Application of the technology developed by MER-CLUB

The place chosen for the pilot study to be carried out in the final stages of MER-CLUB, is the Nervión estuary, in the Basque Country. It is a relevant environmental site because the mercury concentrations were above the threshold of “strong contamination”. The application of bioremediation technologies in real conditions will be possible with the participation of the company AFESA Medio Ambiente.

MER-CLUB will monitor the decontamination of mercury in marine sediments in a controlled environment

“The first step will be dredging of contaminated marine sediments to carry out the experiment in a closed system, on a small scale (1-4 kg), in which the conditions will be optimised to enhance the activity of selected bacteria. Subsequently, we will scale the experiment up to 40 or 50 Kg of sediments,” indicates the team of researchers.
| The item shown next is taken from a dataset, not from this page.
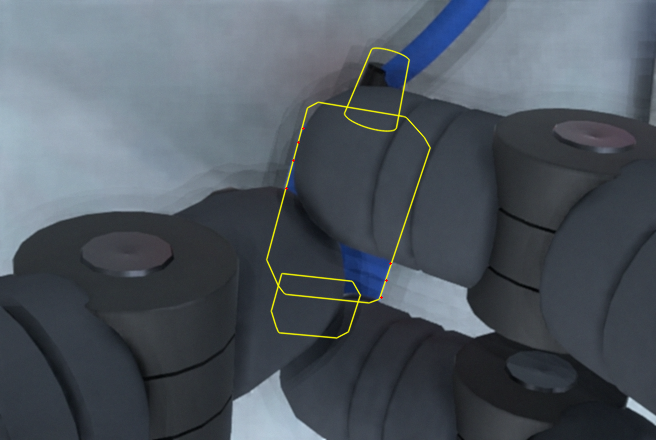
MER-CLUB will monitor the decontamination of mercury in marine sediments in a controlled environment, studying the chemical cycles of mercury and the interactions between natural bacterial communities and detoxifying bacteria introduced in the system. The experiment will last for a month to determine the decontamination efficiency in these complex systems.

This will allow estimating the time and viability of this new bioremediation strategy and, during the last phase of the project, determining the potential for transferring this sustainable technology to the market.